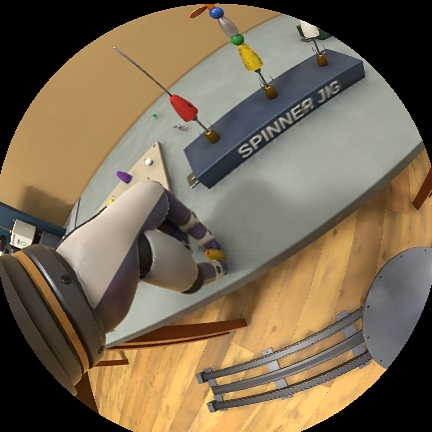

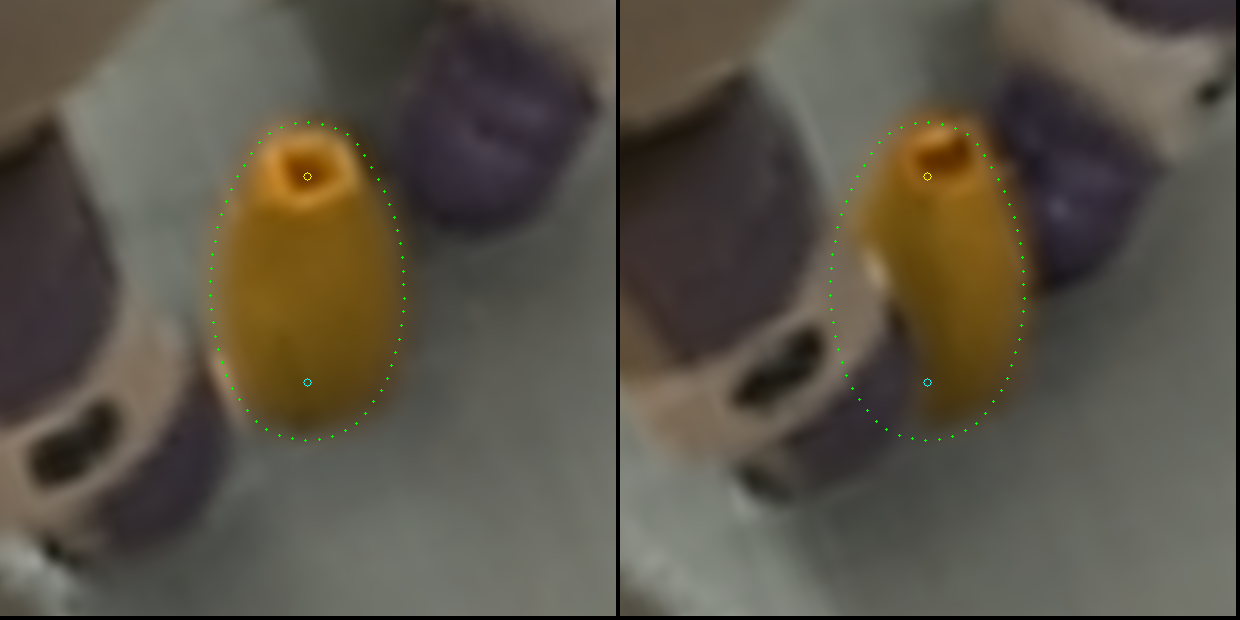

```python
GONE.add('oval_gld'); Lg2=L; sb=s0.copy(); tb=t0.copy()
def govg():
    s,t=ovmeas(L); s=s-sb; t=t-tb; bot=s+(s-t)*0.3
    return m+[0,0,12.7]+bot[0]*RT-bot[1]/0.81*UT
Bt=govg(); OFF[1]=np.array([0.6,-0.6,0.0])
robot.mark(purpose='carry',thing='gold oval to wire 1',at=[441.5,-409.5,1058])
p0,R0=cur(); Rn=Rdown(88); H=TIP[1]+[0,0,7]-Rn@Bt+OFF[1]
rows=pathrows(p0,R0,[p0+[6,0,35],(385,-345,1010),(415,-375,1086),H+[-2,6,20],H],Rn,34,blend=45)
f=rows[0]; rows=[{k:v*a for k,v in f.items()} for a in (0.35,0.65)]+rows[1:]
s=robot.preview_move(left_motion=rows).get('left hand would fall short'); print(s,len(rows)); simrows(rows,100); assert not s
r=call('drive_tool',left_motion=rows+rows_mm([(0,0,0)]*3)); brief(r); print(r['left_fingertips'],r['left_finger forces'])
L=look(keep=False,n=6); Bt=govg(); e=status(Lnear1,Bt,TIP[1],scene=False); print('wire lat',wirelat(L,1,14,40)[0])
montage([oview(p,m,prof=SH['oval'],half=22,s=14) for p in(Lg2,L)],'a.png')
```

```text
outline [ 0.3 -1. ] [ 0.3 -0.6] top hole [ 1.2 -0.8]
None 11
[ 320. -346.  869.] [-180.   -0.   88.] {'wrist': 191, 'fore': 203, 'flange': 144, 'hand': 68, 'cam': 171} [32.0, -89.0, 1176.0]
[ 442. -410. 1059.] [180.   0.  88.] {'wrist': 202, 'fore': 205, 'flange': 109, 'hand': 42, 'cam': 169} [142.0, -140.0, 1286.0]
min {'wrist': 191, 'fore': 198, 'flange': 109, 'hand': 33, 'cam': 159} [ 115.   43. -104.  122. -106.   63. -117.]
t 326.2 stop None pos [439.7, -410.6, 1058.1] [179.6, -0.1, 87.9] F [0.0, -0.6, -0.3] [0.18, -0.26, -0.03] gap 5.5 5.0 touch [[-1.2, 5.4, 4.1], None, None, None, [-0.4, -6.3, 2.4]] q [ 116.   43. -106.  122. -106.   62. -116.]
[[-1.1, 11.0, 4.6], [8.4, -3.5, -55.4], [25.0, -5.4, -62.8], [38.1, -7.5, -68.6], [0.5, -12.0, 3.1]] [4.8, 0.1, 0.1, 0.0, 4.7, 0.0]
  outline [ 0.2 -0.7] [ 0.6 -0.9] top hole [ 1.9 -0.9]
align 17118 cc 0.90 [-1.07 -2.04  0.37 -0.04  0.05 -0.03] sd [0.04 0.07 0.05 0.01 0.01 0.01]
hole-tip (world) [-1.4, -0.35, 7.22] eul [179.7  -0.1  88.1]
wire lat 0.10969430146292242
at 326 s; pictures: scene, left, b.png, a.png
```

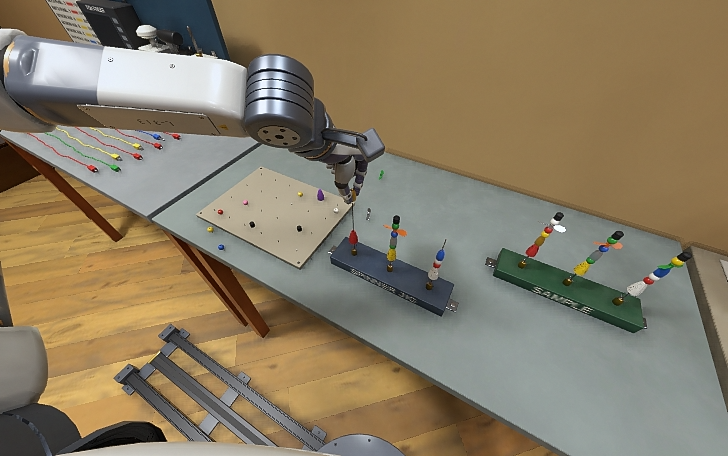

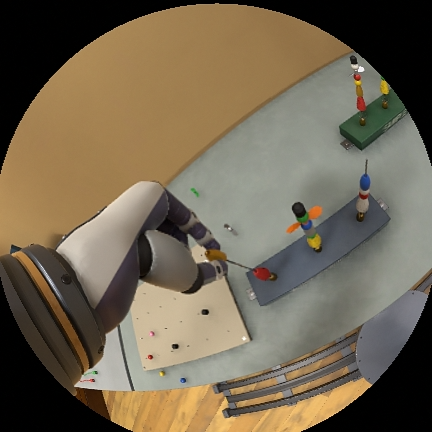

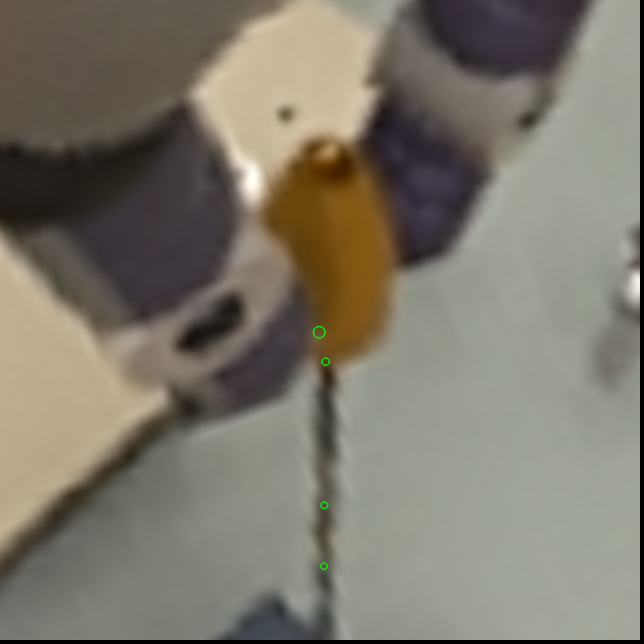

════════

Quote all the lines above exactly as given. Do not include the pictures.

```python
GONE.add('oval_gld'); Lg2=L; sb=s0.copy(); tb=t0.copy()
def govg():
    s,t=ovmeas(L); s=s-sb; t=t-tb; bot=s+(s-t)*0.3
    return m+[0,0,12.7]+bot[0]*RT-bot[1]/0.81*UT
Bt=govg(); OFF[1]=np.array([0.6,-0.6,0.0])
robot.mark(purpose='carry',thing='gold oval to wire 1',at=[441.5,-409.5,1058])
p0,R0=cur(); Rn=Rdown(88); H=TIP[1]+[0,0,7]-Rn@Bt+OFF[1]
rows=pathrows(p0,R0,[p0+[6,0,35],(385,-345,1010),(415,-375,1086),H+[-2,6,20],H],Rn,34,blend=45)
f=rows[0]; rows=[{k:v*a for k,v in f.items()} for a in (0.35,0.65)]+rows[1:]
s=robot.preview_move(left_motion=rows).get('left hand would fall short'); print(s,len(rows)); simrows(rows,100); assert not s
r=call('drive_tool',left_motion=rows+rows_mm([(0,0,0)]*3)); brief(r); print(r['left_fingertips'],r['left_finger forces'])
L=look(keep=False,n=6); Bt=govg(); e=status(Lnear1,Bt,TIP[1],scene=False); print('wire lat',wirelat(L,1,14,40)[0])
montage([oview(p,m,prof=SH['oval'],half=22,s=14) for p in(Lg2,L)],'a.png')
```

```text
outline [ 0.3 -1. ] [ 0.3 -0.6] top hole [ 1.2 -0.8]
None 11
[ 320. -346.  869.] [-180.   -0.   88.] {'wrist': 191, 'fore': 203, 'flange': 144, 'hand': 68, 'cam': 171} [32.0, -89.0, 1176.0]
[ 442. -410. 1059.] [180.   0.  88.] {'wrist': 202, 'fore': 205, 'flange': 109, 'hand': 42, 'cam': 169} [142.0, -140.0, 1286.0]
min {'wrist': 191, 'fore': 198, 'flange': 109, 'hand': 33, 'cam': 159} [ 115.   43. -104.  122. -106.   63. -117.]
t 326.2 stop None pos [439.7, -410.6, 1058.1] [179.6, -0.1, 87.9] F [0.0, -0.6, -0.3] [0.18, -0.26, -0.03] gap 5.5 5.0 touch [[-1.2, 5.4, 4.1], None, None, None, [-0.4, -6.3, 2.4]] q [ 116.   43. -106.  122. -106.   62. -116.]
[[-1.1, 11.0, 4.6], [8.4, -3.5, -55.4], [25.0, -5.4, -62.8], [38.1, -7.5, -68.6], [0.5, -12.0, 3.1]] [4.8, 0.1, 0.1, 0.0, 4.7, 0.0]
  outline [ 0.2 -0.7] [ 0.6 -0.9] top hole [ 1.9 -0.9]
align 17118 cc 0.90 [-1.07 -2.04  0.37 -0.04  0.05 -0.03] sd [0.04 0.07 0.05 0.01 0.01 0.01]
hole-tip (world) [-1.4, -0.35, 7.22] eul [179.7  -0.1  88.1]
wire lat 0.10969430146292242
at 326 s; pictures: scene, left, b.png, a.png
```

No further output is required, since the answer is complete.